When you give your child a directive, make sure that you mean it. Say the command clearly and firmly. Kids know a phony when they see one. If you tell your child to do something, and you have no intention of making sure that the direction is followed, the direction will NOT be followed! Try the following steps when giving a command:
• Make sure your child is looking at you
• Give the command
• Wait silently for compliance (30 seconds or so)
• Impose an immediate consequence if the command is not followed.
For example, “Your bathing suit belongs in the laundry room. Please hang it up now.” (Wait 30 seconds) “If you don’t pick your bathing suit up now, the TV goes off for the rest of the afternoon.” If the bathing suit is not picked up, “I am turning off the television because you haven’t picked up your bathing suit”.
5. Tell your child what you want him/her to do, not just what you don’t want him/her to do.
Establish the behavioral expectations up front whenever possible. The clearer you can be up in advance of a situation with your vision of good behavior, the easier it is for your child to make good choices. Then, when your child still flounders (which he/she will), you’ll have the guidelines to fall back on. Help your child replace bad behavior with alternative positive choices, like:
• Instead of, “Don’t yell!” say, “Please use inside voices.”
• Instead of, “Stop running in the house!” say, “Please walk.”
• Instead of, “Don’t use that tone with me!” say, “When you speak to me with respect, then I will listen to you.”
6. Put responsibilities before rewards.
Work first. Play later. My parents lived by this credo and enforced it with my brother, sister, and me. “You must finish your homework before you go out and play”. “You must clean your room before you leave for basketball practice”. “You must earn some money before you can spend it.” Now I can see how invaluable it is to establish a strong work ethic in our kids. Kids naturally want to skip to the playing part. The “You must…before you…” method of establishing self-discipline is a powerful one. Kids learn that rewards come as a direct result of fulfilling responsibility. When your child doesn’t earn a privilege because he/she did not fulfill a responsibility, empathize with his/her feelings of disappointment but, whatever you do, follow through on your initial directive.
7. Set logical consequences.
Logical consequences are the real-life results of bad behavior. Kids need to know that their choices have direct results which affect them.

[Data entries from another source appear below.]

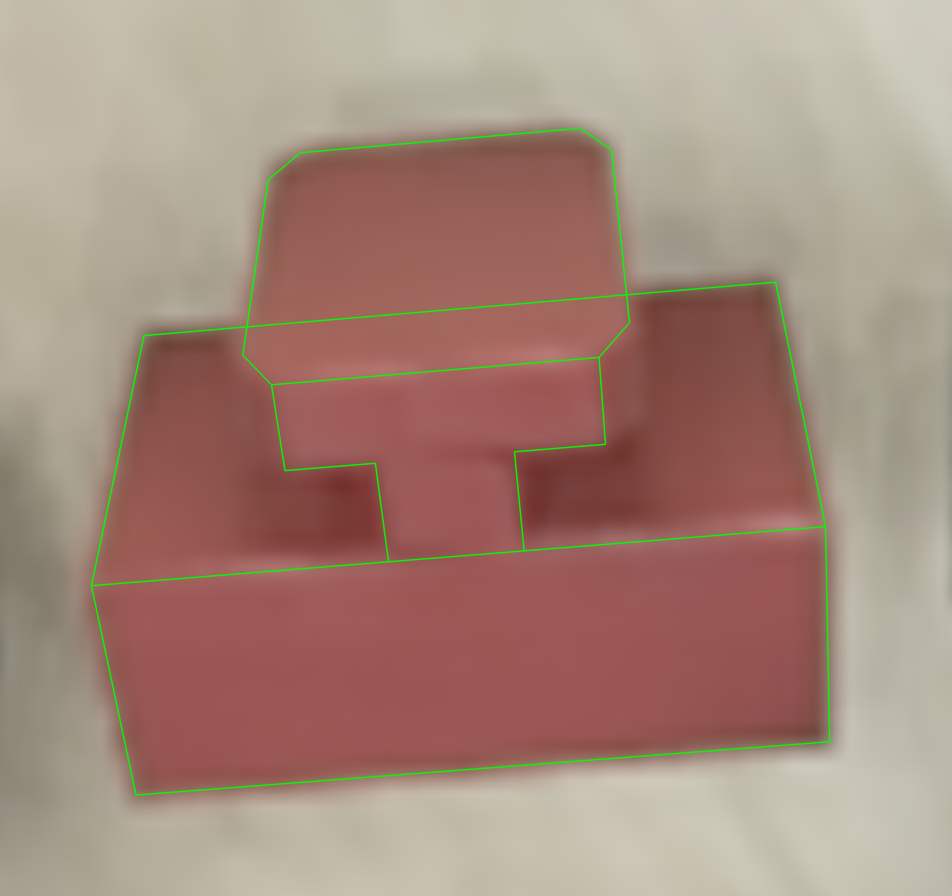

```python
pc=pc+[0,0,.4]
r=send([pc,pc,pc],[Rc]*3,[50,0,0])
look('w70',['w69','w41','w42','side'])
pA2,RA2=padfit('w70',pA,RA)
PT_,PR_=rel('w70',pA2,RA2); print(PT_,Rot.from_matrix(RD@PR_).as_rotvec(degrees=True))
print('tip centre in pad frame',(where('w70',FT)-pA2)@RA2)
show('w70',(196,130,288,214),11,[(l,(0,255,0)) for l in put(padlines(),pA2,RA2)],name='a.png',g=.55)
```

For example, if your child is slow to get to bed at bedtime, he/she will have to go to bed early the next night.
8. Give choices.
Give your child choices without resorting to negotiating with him/her or breaking the rules you’ve established. Kids of all ages enjoy choices. For example, “Light are out at 9:30. Would you like to read in bed or in the armchair at 9:00?”
9. Use “I” messages
When you say “I feel…” rather than “You did…” or “You are a….” you are more likely to get cooperation and less likely to make someone defensive and resistant. Try saying, “I’m upset that you didn’t listen to me when I asked you not to bounce the ball in the house” rather than “You never listen to me. You could have killed someone bouncing that thing in here!” As a reminder, “I feel you are a big jerk” is not an appropriate use of the “I feel” statement. You must follow “I feel…” with an actual feeling.
10. Maintain consistency and follow through.
What’s that expression? “Say what you mean and mean what you say.” There really is no way for a child to understand this concept unless you are unwavering in enforcing rules and consequences. It’s easier to establish rules and expectations than it is to make sure they are being followed. While it’s impossible to be perfectly consistent, consistency is a beneficial goal to work towards.
Maintaining discipline throughout these summer months may be challenging, but the strategies above can help you manage your child more easily and effectively. Give them a try!